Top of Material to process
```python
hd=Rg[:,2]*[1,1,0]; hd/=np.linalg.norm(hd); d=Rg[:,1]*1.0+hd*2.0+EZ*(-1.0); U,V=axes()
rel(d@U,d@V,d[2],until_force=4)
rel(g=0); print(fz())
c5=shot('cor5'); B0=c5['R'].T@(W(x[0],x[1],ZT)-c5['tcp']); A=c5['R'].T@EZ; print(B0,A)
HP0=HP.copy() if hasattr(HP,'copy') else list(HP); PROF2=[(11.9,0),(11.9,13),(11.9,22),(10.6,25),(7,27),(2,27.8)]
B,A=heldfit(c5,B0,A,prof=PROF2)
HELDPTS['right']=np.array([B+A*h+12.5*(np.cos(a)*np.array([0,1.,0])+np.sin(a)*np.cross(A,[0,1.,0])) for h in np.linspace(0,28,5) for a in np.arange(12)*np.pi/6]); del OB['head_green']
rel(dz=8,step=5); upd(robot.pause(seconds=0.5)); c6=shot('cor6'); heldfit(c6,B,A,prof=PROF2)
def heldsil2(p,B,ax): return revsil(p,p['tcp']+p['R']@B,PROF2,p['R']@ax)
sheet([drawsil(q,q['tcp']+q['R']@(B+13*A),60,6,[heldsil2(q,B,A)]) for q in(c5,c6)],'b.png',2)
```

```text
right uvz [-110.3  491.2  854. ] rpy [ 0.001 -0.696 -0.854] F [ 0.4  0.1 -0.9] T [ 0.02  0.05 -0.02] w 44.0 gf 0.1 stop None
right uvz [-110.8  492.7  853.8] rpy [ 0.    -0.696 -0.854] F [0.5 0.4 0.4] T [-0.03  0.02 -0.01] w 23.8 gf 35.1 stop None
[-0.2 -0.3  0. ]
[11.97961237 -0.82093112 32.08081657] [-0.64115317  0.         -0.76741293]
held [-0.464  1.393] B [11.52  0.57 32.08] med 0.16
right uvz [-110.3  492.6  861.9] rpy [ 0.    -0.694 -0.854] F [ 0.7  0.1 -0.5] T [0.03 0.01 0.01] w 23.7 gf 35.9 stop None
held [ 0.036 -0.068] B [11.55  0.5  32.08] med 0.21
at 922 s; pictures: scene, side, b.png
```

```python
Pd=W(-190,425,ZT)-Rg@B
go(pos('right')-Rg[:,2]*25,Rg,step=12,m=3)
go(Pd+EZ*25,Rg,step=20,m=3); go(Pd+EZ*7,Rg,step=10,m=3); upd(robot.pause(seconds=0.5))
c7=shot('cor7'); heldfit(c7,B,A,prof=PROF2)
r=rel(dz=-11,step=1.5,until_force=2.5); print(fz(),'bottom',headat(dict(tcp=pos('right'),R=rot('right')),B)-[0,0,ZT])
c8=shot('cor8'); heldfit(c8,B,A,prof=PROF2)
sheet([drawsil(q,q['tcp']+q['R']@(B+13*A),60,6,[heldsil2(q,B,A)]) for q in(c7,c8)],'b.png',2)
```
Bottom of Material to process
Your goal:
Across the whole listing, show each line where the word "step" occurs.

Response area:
rel(dz=8,step=5); upd(robot.pause(seconds=0.5)); c6=shot('cor6'); heldfit(c6,B,A,prof=PROF2)
go(pos('right')-Rg[:,2]*25,Rg,step=12,m=3)
go(Pd+EZ*25,Rg,step=20,m=3); go(Pd+EZ*7,Rg,step=10,m=3); upd(robot.pause(seconds=0.5))
r=rel(dz=-11,step=1.5,until_force=2.5); print(fz(),'bottom',headat(dict(tcp=pos('right'),R=rot('right')),B)-[0,0,ZT])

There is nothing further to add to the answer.